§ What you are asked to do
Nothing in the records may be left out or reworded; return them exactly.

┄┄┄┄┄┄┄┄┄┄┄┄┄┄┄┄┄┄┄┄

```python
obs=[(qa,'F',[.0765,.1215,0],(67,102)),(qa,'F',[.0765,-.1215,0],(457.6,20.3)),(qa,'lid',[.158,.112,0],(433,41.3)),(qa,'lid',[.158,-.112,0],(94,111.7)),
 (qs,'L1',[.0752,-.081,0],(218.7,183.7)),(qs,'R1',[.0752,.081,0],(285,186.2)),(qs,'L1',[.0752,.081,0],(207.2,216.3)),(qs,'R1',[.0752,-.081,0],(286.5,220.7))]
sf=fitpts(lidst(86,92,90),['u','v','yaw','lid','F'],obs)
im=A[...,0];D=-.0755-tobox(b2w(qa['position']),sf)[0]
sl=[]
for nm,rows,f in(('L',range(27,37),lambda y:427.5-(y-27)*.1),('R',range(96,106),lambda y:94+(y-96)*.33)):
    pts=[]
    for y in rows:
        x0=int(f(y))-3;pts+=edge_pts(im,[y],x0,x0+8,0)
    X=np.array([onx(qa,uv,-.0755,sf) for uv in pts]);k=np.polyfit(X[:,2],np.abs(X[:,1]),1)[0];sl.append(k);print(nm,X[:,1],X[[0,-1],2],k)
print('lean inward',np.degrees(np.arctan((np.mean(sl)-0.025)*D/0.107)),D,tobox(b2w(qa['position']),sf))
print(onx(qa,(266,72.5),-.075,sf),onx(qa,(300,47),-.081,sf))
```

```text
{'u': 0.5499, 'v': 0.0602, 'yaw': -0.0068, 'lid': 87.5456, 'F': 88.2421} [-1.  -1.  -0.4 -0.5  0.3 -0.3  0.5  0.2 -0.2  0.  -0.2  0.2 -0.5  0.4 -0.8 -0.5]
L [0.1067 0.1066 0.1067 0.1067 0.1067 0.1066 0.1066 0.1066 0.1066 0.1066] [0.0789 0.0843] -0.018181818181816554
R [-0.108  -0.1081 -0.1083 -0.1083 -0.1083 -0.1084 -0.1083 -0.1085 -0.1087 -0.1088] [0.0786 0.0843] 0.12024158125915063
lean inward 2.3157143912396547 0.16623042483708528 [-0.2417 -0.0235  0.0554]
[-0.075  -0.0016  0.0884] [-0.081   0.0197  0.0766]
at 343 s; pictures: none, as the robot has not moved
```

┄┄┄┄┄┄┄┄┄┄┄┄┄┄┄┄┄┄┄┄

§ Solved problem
```python
obs=[(qa,'F',[.0765,.1215,0],(67,102)),(qa,'F',[.0765,-.1215,0],(457.6,20.3)),(qa,'lid',[.158,.112,0],(433,41.3)),(qa,'lid',[.158,-.112,0],(94,111.7)),
 (qs,'L1',[.0752,-.081,0],(218.7,183.7)),(qs,'R1',[.0752,.081,0],(285,186.2)),(qs,'L1',[.0752,.081,0],(207.2,216.3)),(qs,'R1',[.0752,-.081,0],(286.5,220.7))]
sf=fitpts(lidst(86,92,90),['u','v','yaw','lid','F'],obs)
im=A[...,0];D=-.0755-tobox(b2w(qa['position']),sf)[0]
sl=[]
for nm,rows,f in(('L',range(27,37),lambda y:427.5-(y-27)*.1),('R',range(96,106),lambda y:94+(y-96)*.33)):
    pts=[]
    for y in rows:
        x0=int(f(y))-3;pts+=edge_pts(im,[y],x0,x0+8,0)
    X=np.array([onx(qa,uv,-.0755,sf) for uv in pts]);k=np.polyfit(X[:,2],np.abs(X[:,1]),1)[0];sl.append(k);print(nm,X[:,1],X[[0,-1],2],k)
print('lean inward',np.degrees(np.arctan((np.mean(sl)-0.025)*D/0.107)),D,tobox(b2w(qa['position']),sf))
print(onx(qa,(266,72.5),-.075,sf),onx(qa,(300,47),-.081,sf))
```

```text
{'u': 0.5499, 'v': 0.0602, 'yaw': -0.0068, 'lid': 87.5456, 'F': 88.2421} [-1.  -1.  -0.4 -0.5  0.3 -0.3  0.5  0.2 -0.2  0.  -0.2  0.2 -0.5  0.4 -0.8 -0.5]
L [0.1067 0.1066 0.1067 0.1067 0.1067 0.1066 0.1066 0.1066 0.1066 0.1066] [0.0789 0.0843] -0.018181818181816554
R [-0.108  -0.1081 -0.1083 -0.1083 -0.1083 -0.1084 -0.1083 -0.1085 -0.1087 -0.1088] [0.0786 0.0843] 0.12024158125915063
lean inward 2.3157143912396547 0.16623042483708528 [-0.2417 -0.0235  0.0554]
[-0.075  -0.0016  0.0884] [-0.081   0.0197  0.0766]
at 343 s; pictures: none, as the robot has not moved
```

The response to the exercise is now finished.